The consequences are significant. Policymakers seeking to understand the average impact of a class of interventions must rely on systematic reviews that are expensive, slow to produce, and quickly outdated as new trials are published. Researchers attempting meta-analyses face months of extraction work before analysis can begin. And billions of dollars in development aid continue to be allocated based on incomplete evidence, not because rigorous evidence does not exist, but because it is locked inside documents that no one has the time to read.
We set out to solve this problem by building an automated, multi-stage information extraction pipeline that can read full-text RCT papers, reconstruct their hierarchical experimental designs, extract and standardize all reported effect sizes, and organize the results into a structured, queryable database, making decades of causal evidence accessible in seconds.
Figure 1. The extraction challenge. A single RCT document contains interventions described in narrative text, treatment arms that bundle multiple interventions, and outcomes with effect sizes scattered across results tables. Our pipeline identifies these entities across modalities and reconstructs the full hierarchical structure linking them.Each RCT encodes a deep dependency chain: interventions map to treatment arms, arms form counterfactual contrasts, and effect sizes link each contrast to specific outcomes and populations. A single linking error cascades through the entire structure. Our pipeline addresses this by decomposing extraction into sequential stages, each building on verified outputs of the previous one.
The pipeline begins by ingesting full-text RCT papers and converting them into a structured representation. We use OCR-based parsing to extract text and tables, with specialized handling for rotated tables and complex layouts. Figures are converted to text descriptions. The result is a unified document representation that preserves all the information a human reader would have access to.
Not all tables in a paper contain treatment effects. Most contain baseline statistics, balance checks, descriptive summaries, or robustness analyses. To identify the tables that matter, we apply a multi-stage filtering pipeline that progressively narrows the set of candidate tables to only those reporting main treatment effect estimates on the full experimental sample, using the best available econometric specification.
In parallel, we score all text sections in each paper for topical relevance across multiple dimensions: measures and outcomes, sampling and study design, intervention details, econometric methods, and implementation quality. This relevance scoring ensures that each downstream extraction stage receives the most informative context from the paper, not just the tables, but the surrounding narrative that describes how the study was designed and conducted.
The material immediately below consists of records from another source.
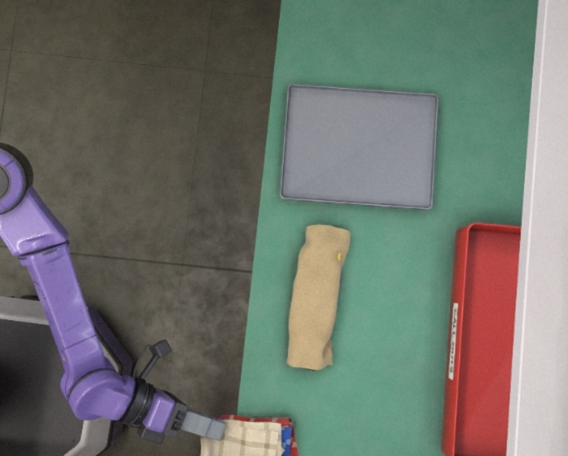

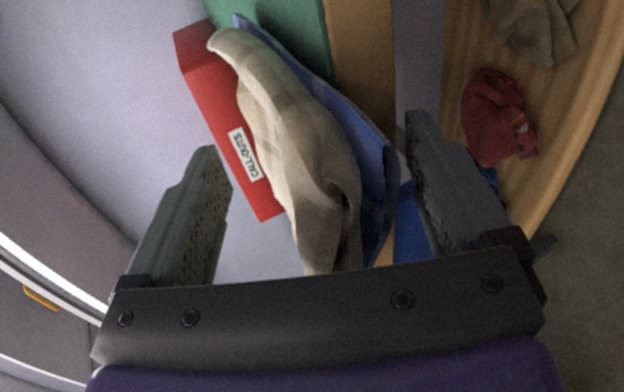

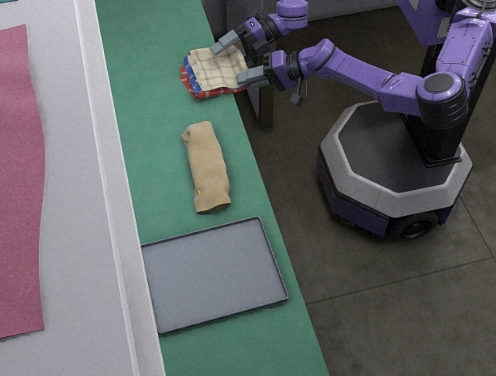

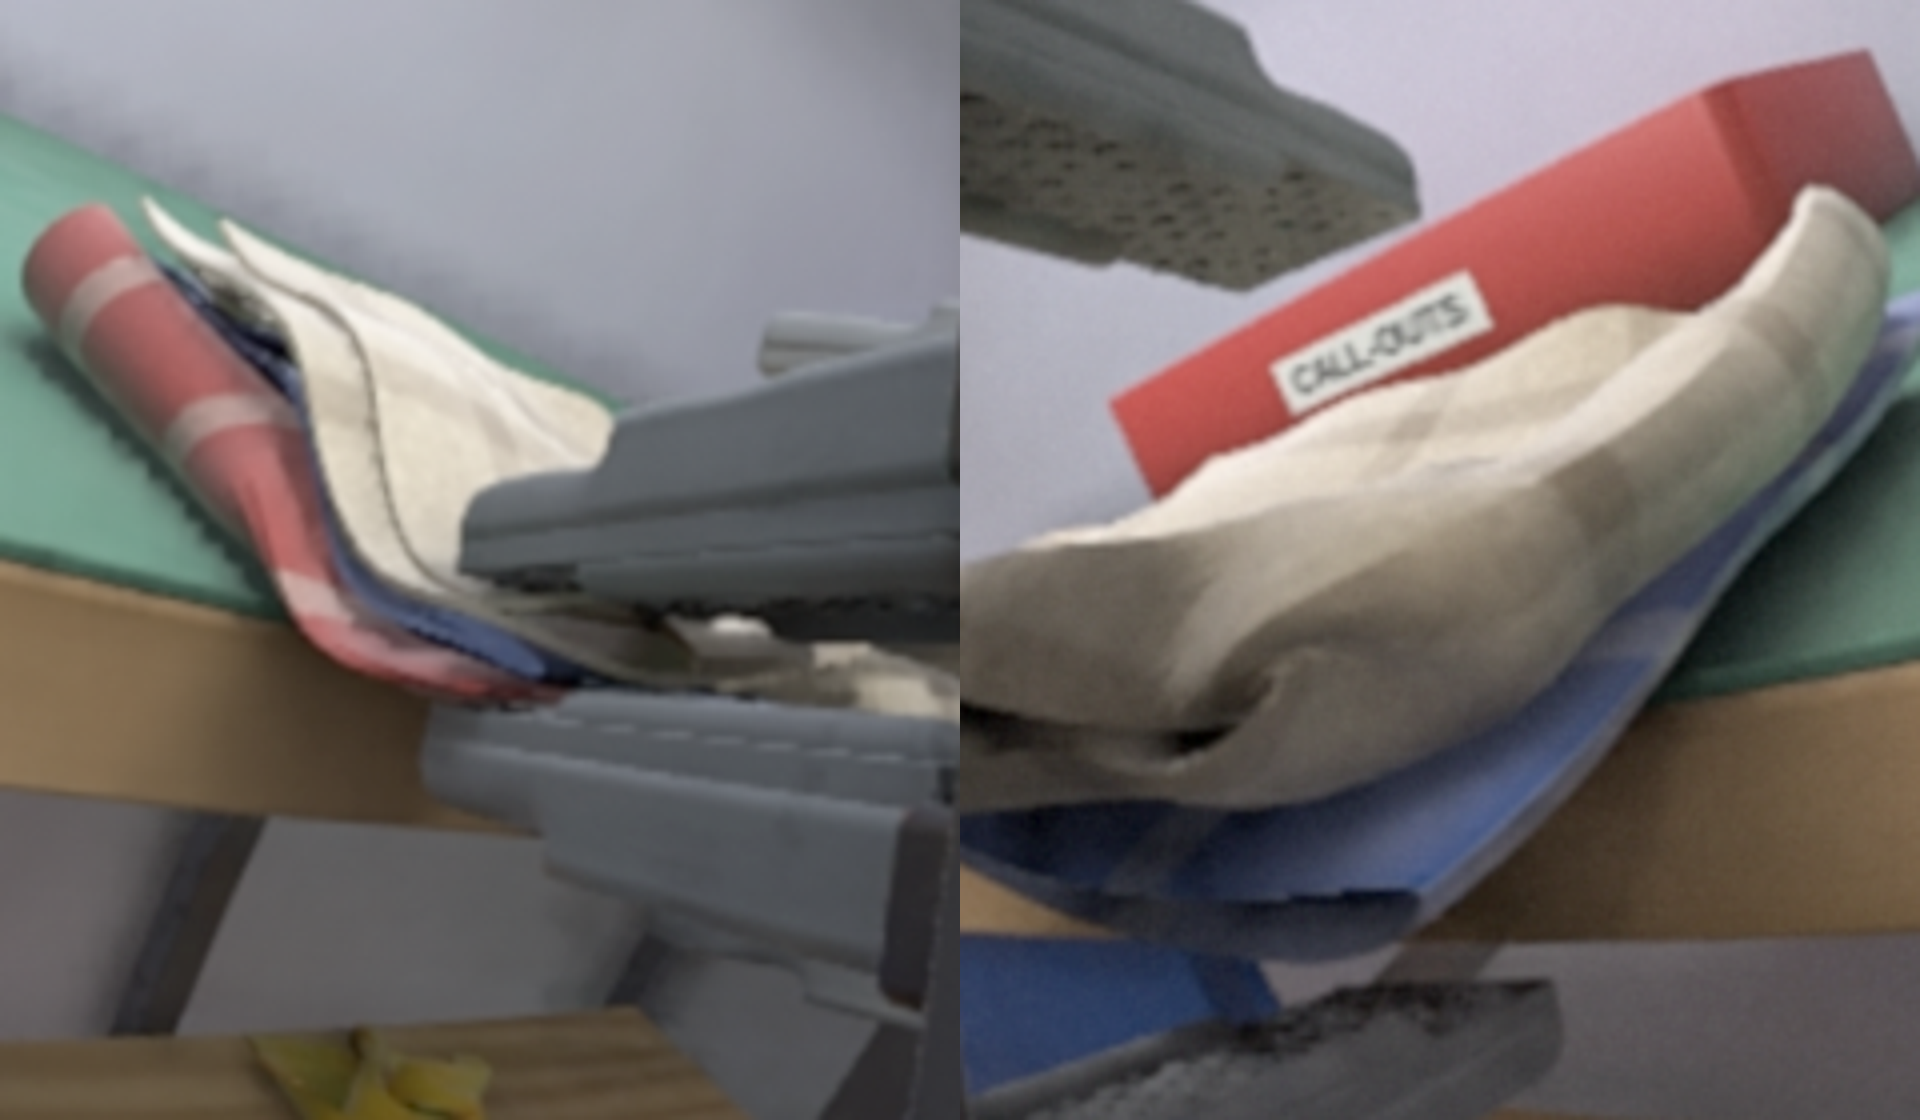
With the relevant tables and text identified, the pipeline reconstructs the hierarchical experimental design through a series of coordinated extraction stages. Each stage uses large language models prompted with domain-specific instructions developed in close collaboration with development economics experts.
Identifies the country, all treatment and control arms, their descriptions, and the specific interventions applied in each arm. Handles parallel, factorial, and mixed experimental designs, correctly distinguishing multi-component interventions from multiple separate interventions.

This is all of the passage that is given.